Énergies écoféministes chez Anaïs Barbeau-Lavalette

Auteurs-es

  • Élise Lepage

Résumé

Cet article propose une lecture de deux romans d’Anaïs Barbeau-Lavalette, Femme forêt (2021) et Femme fleuve (2022) à la lumière de théories écoféministes qui permettent de repenser tout un ensemble de relations, en dehors des présupposés épistémologiques binaires qui renvoient généralement dos à dos des concepts (esprit/corps, théorie/expérience, homme/femme, culture/nature, etc.) tout en dévalorisant et instrumentalisant l’un des termes. La pensée écoféministe invite au contraire à associer théorisation et pratique, et insiste sur les échanges, les flux et les influences qui s’effectuent entre les êtres, mais aussi entre la pensée et l’action. En faisant rayonner la polysémie du terme d’énergie, cet article analyse successivement les représentations du désir de savoir et du désir sexuel des narratrices, avant de s’attarder sur certains motifs spécifiques liés aux sensations. La main symbolise à la fois la douceur de la caresse et l’énergie de l’action, tandis que le piquant, sensation plurisensorielle, permet de décloisonner les différentes classes d’êtres vivants afin de mettre en valeur leurs capacités de régénération, d’hybridation et d’adaptabilité.

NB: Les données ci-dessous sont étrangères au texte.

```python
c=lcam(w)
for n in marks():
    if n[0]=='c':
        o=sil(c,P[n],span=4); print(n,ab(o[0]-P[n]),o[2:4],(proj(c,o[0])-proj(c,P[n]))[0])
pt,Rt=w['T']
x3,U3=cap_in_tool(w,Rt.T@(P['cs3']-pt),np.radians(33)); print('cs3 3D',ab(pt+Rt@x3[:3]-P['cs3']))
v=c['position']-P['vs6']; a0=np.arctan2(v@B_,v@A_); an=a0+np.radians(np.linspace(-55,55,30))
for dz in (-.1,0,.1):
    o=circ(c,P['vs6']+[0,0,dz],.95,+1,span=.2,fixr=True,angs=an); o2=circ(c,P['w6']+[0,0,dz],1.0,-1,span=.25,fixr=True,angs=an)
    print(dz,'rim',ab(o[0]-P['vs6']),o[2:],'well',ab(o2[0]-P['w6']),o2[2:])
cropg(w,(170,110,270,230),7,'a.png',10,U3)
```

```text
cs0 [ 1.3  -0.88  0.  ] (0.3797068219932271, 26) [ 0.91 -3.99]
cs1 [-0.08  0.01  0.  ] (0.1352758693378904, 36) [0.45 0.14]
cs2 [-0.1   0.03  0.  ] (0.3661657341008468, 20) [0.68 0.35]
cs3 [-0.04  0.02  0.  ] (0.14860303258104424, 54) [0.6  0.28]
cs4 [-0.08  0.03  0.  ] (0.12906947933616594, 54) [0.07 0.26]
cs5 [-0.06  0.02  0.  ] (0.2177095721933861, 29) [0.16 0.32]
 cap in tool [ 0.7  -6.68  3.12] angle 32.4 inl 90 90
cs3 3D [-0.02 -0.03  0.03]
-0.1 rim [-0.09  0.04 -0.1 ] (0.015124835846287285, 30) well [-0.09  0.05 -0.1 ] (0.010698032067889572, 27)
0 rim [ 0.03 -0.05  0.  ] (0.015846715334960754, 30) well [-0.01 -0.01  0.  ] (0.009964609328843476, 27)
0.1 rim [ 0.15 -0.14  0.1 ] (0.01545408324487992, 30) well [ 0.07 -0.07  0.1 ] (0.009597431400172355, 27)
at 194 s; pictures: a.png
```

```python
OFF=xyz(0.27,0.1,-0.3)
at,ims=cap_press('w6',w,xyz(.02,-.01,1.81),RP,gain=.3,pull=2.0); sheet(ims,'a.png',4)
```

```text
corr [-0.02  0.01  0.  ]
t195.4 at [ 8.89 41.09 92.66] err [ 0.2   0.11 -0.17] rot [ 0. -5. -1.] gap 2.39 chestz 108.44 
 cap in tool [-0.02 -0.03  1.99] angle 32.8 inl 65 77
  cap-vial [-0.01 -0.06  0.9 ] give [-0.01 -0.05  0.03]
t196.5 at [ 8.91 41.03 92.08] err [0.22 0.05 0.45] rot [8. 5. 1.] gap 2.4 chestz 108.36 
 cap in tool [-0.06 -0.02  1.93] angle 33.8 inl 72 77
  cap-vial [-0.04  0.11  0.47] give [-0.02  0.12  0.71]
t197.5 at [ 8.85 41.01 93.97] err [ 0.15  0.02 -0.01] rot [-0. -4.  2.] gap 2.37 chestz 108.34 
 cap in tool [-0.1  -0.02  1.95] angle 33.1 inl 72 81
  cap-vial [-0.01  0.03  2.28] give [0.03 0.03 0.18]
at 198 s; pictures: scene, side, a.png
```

En somme, cet article montre comment ces deux romans de Barbeau-Lavalette montrent de nouvelles façons d’envisager et d’imaginer les relations entre êtres vivants dans une perspective écoféministe.

Biographie de l'auteur-e

Élise Lepage

Élise Lepage est professeure agrégée à l’Université de Waterloo. Ses travaux portent sur l’imaginaire géographique et le paysage dans la littérature québécoise et de la francophonie canadienne. Spécialiste de poésie contemporaine, elle mobilise des approches écopoétique et écoféministe. Elle a entre autres publié une monographie, Géographie des confins (2016), co-dirigé deux collectifs et plusieurs dossiers de revues savantes (Études littéraires, Voix & Images, @nalyses, etc.). Depuis plusieurs années, elle dirige la collection « Voix savantes » aux Éditions David à Ottawa et est membre du comité éditorial des revues @nalyses et Québec Studies. Elle a été présidente de l’Association des littératures canadienne et québécoise (ALCQ, 2017-2019) et membre de jury de plusieurs prix littéraires et académiques.